4. Faire fond sur les ressources et les capacités disponibles 

  • Renforcer les capacités locales, soutenir les capacités d’entraide et renforcer les ressources existantes. Les programmes conçus et mis en œuvre de l’extérieur mènent souvent à des actions inappropriées dans le domaine de la santé mentale et du soutien psychosocial et leur durabilité s’en ressent souvent.

5. Systèmes de soutien intégré 

  • Le fait de se concentrer sur des services indépendants, visant par exemple exclusivement les gens présentant des troubles particuliers tels que l’état de stress post-traumatique, peut créer un système de soins très fragmenté.
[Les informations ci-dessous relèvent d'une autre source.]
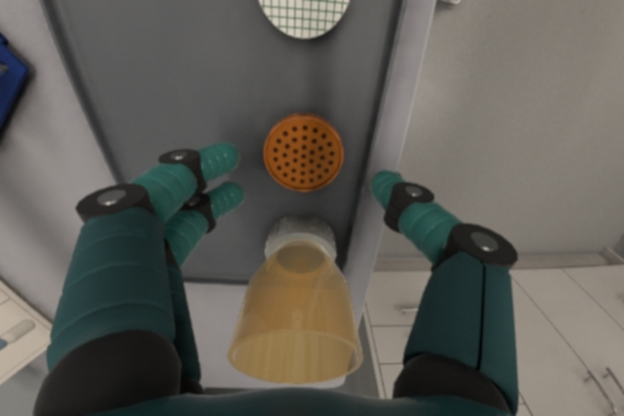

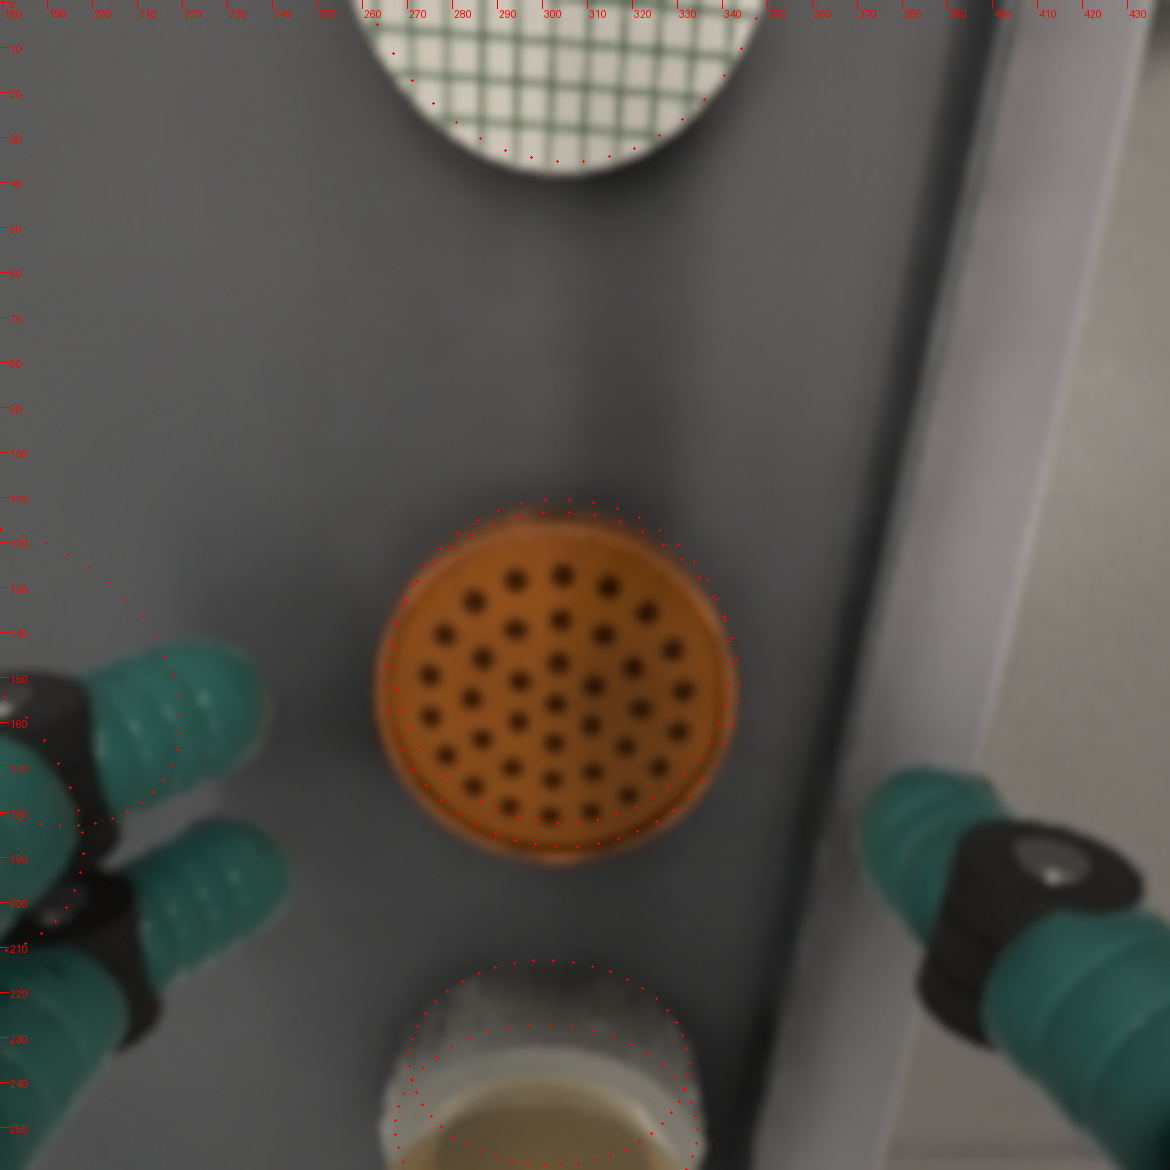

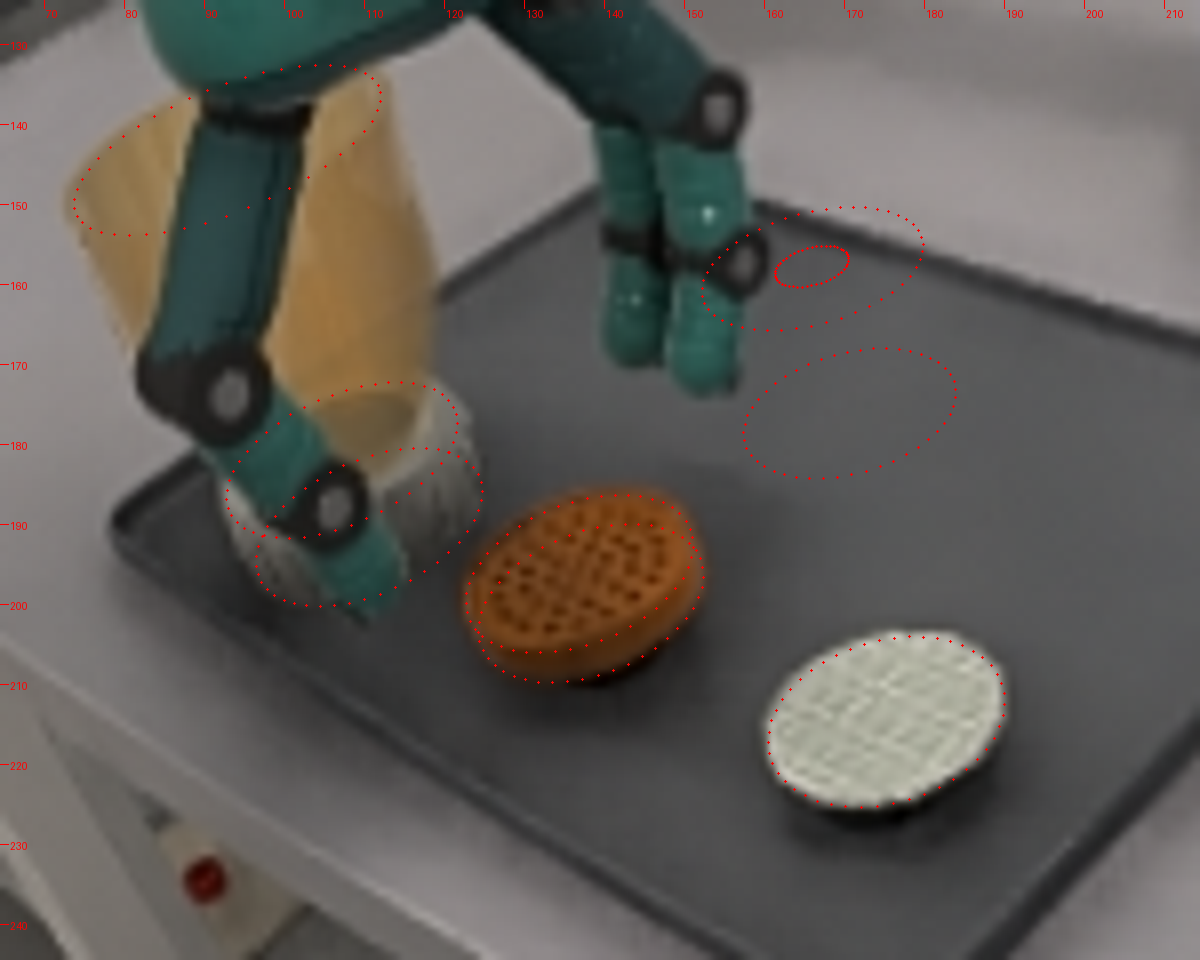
Il faut veiller, pour éviter cela, à pousser aussi loin que possible l’intégration des activités et des programmes.
  • On intégrera les programmes et activités de soutien psychosocial dans des programmes plus généraux (tels que les mécanismes de soutien communautaire existants, les systèmes d’enseignement formels ou non, les services de santé généraux, les services de santé mentale généraux, les services sociaux, etc.) ainsi que dans d’autres services et appuis communautaires visant la violence à l’égard des femmes et des filles (tels que les services de santé reproductive, de soins prénatals, de nutrition des nourrissons et des jeunes enfants, de protection de l’enfance, de microfinancement) et les services d’appui communautaires (tels que les groupes d’entraide pour femmes) (adapté d’après WHO, 2012).  Une telle intégration permet aux programmes de soutien psychosocial d’atteindre un plus grand nombre de personnes, d’être moins stigmatisants et, l’expérience l’a démontré, d’accroître la durabilité des interventions.

6. Dispositifs de soutien multiniveaux 

  • Dans les situations de crise humanitaire en phase de conflit et de post-conflit, les personnes sont souvent affectées de différentes manières et nécessitent donc différents dispositifs de soutien.
  • On organisera donc des programmes de santé mentale et de soutien psychosocial comportant plusieurs niveaux complémentaires, répondant aux besoins spécifiques des divers groupes (par exemple aux nécessités de base pour les femmes et les enfants, telles que la nourriture). 

7.  Services sans stigmatisation 

  • Lors de la mise en œuvre des programmes de santé mentale et d’appui psychosocial, on inclura, mais sans les cibler spécifiquement, les survivantes de la violence à l’égard des femmes et des filles. Un ciblage spécifique de ces survivantes risque de présenter des problèmes supplémentaires pour les intéressées, sous forme de stigmatisation, de discrimination et de violence (adapté d’après WHO, 2012).